= European Citizens' Consultations =

The European Citizens' Consultations were a series of public consultations with citizens from the 28 member states of the European Union about the future of Europe. Between October 2006 and May 2007, more than 1,800 citizens in 27 countries were consulted in 23 languages, selected at random by professional recruitment agencies or universities according to a set of criteria designed to ensure that the participants were representative of the EU population. In European- and national-level debates the citizens chose and discussed three topics they considered most important to their lives, identified common ground and made recommendations to policy-makers responsible for decisions on Europe's future.

The consultations were organised by a group of independent, not-for-profit organisations led by the King Baudouin Foundation in Belgium, in collaboration with European Citizen Action Service (ECAS), the European Policy Centre (EPC) and the Network of European Foundations for Innovative Cooperation (NEF). They were supported by Compagnia di San Paolo, Riksbankens Jubileumsfond, Robert Bosch Stiftung and Calouste Gulbenkian Foundation. The partners and donors of the project included organisations from all member states. The project was co-financed by the European Commission and linked to DG Communication's Plan D.

== Project phases ==

The consultations were divided into three main phases: the agenda setting event in October 2006; the national consultations from February until March 2007; and the Synthesis Event in May 2007. The last event launched a follow-up process consisting of numerous discussion and information events at national level.

In October 2006, 200 randomly selected citizens from all EU member states were invited to submit their opinions on the influence Europe had had on their lives, and what direction they would like to see Europe take in the future. In a two-day event, the participants shared their perspectives and experiences with each other, assisted by table facilitators and interpreters. Three prioritised topics were chosen from a list by electronic vote:

- Energy & Environment: The environmental and economic impact of Europe's energy use
- Family & Social Welfare: The social and economic conditions for Europe's families
- EU's Global Role & Immigration: The EU's role in the world and the management of immigration

During February and March 2007, these three prioritised topics were debated at 27 national consultations, each attended by between 30 and 200 randomly selected citizens of the respective country. Between five and ten of these events took place simultaneously, following the same schedule and exchanging live impressions and results. After six weekends of consultations, a map of European public opinion on the three topics emerged.
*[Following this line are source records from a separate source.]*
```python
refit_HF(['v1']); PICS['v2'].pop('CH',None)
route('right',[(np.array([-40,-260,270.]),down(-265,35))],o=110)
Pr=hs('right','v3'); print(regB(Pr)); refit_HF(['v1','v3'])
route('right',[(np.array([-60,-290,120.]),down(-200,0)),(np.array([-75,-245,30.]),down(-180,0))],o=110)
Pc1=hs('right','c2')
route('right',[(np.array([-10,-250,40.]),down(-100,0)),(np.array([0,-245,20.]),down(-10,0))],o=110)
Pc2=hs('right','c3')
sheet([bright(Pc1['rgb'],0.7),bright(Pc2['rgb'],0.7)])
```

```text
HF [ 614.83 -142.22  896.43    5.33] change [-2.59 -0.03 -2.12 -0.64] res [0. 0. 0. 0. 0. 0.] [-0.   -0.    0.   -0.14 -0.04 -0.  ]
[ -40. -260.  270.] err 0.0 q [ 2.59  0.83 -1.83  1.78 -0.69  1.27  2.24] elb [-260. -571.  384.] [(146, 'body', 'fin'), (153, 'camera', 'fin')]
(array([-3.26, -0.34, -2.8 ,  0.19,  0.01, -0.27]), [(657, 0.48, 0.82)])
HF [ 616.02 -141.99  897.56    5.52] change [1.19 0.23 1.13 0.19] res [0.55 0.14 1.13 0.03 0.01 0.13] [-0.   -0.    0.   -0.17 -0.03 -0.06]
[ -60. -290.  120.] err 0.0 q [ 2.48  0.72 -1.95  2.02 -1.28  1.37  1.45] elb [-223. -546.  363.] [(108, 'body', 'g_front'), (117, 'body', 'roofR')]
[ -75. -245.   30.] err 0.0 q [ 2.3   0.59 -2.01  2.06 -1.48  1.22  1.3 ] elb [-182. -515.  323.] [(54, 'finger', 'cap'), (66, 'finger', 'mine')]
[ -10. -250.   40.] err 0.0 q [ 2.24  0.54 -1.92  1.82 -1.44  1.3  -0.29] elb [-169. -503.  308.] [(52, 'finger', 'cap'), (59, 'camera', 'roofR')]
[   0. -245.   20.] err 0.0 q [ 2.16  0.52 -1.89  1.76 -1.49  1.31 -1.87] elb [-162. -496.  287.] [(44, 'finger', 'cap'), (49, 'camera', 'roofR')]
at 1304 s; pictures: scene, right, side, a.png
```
In a final step, on 9 and 10 May 2007, 27 citizen representatives took part in a European-level synthesis exercise focusing on the common ground and the areas of divergence between the national findings. On the basis of the 27 national reports, they produced a report, "European Citizens' Perspectives on the Future of Europe", which was presented at a press conference in the European Parliament to policy-makers, including Commission Vice-President Margot Wallström, who discussed with them the implications of their results in a subsequent European Citizens' Roundtable.

Follow-up events took place from May 2007. A policy debate at the European Policy Centre (EPC) officially launched the follow-up process at European level. A discussion about citizen participation took place at the ECAS headquarters in autumn 2007. Follow-up activities at the national level included 39 local debates in Belgium, 15 local citizen forums in Germany, debating cafés in Slovenia, a school competition in Ireland, and press conferences with EU Commissioners in Slovakia and the Czech Republic.

At the European policy event three of the participating attended on behalf of the over 1,800 who took part in the process, and presented the key recommendations made in each of the three central policy areas discussed.

In November 2018 the European Policy Centre published "The European Citizens' Consultations - Evaluation report".